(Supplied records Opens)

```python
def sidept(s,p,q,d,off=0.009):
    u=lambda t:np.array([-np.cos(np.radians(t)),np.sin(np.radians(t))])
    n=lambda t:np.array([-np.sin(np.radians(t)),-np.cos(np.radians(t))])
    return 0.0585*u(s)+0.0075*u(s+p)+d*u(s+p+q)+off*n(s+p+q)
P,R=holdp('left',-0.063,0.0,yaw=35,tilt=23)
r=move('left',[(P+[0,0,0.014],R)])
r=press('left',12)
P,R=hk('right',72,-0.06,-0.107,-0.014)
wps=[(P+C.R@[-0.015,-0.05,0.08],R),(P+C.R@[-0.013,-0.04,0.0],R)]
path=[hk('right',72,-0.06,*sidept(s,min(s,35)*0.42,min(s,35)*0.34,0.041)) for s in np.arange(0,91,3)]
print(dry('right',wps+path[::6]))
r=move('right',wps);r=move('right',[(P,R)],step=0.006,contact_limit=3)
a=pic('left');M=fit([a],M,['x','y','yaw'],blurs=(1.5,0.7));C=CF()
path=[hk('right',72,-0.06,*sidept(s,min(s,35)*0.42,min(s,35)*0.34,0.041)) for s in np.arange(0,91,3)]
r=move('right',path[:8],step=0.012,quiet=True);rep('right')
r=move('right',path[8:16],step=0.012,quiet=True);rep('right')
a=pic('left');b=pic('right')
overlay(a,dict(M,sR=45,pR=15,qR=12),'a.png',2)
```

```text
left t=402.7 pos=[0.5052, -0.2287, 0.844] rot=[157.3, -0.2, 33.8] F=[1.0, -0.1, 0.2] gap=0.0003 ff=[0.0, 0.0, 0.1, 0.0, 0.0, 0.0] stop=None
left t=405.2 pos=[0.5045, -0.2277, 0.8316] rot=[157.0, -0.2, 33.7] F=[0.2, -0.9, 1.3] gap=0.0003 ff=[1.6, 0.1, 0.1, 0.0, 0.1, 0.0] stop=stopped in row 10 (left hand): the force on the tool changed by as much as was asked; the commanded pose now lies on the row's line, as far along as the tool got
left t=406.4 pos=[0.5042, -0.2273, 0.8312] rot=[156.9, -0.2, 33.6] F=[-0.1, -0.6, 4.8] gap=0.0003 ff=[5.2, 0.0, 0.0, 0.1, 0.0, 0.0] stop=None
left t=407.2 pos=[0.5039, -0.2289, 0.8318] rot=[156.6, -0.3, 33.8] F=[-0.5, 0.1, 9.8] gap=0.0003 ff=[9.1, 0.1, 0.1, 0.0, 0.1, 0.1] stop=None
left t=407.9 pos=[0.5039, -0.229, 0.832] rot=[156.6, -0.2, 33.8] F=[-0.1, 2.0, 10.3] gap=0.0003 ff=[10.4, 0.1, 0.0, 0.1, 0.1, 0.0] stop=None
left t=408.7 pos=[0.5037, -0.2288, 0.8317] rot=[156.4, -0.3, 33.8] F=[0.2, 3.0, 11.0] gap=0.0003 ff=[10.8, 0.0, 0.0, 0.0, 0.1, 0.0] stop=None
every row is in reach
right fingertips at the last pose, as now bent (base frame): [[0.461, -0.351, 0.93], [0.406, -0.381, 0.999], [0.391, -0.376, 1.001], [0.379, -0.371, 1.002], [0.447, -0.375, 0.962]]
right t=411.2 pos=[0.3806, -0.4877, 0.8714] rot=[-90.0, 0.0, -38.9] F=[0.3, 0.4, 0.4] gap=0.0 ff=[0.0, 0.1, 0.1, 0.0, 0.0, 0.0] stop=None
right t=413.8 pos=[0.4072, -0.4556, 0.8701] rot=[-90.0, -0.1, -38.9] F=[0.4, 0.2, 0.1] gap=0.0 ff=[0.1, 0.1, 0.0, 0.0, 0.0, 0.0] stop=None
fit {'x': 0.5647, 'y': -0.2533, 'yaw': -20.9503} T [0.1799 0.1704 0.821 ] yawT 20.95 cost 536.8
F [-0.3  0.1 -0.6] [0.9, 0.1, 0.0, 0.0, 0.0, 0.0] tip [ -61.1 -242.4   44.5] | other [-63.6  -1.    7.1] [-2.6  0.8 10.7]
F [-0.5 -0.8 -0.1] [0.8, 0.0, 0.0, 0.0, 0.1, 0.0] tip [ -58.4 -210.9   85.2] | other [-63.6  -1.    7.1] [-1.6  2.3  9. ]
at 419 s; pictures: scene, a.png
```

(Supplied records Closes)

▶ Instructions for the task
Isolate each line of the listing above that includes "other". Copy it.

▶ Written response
F [-0.3  0.1 -0.6] [0.9, 0.1, 0.0, 0.0, 0.0, 0.0] tip [ -61.1 -242.4   44.5] | other [-63.6  -1.    7.1] [-2.6  0.8 10.7]
F [-0.5 -0.8 -0.1] [0.8, 0.0, 0.0, 0.0, 0.1, 0.0] tip [ -58.4 -210.9   85.2] | other [-63.6  -1.    7.1] [-1.6  2.3  9. ]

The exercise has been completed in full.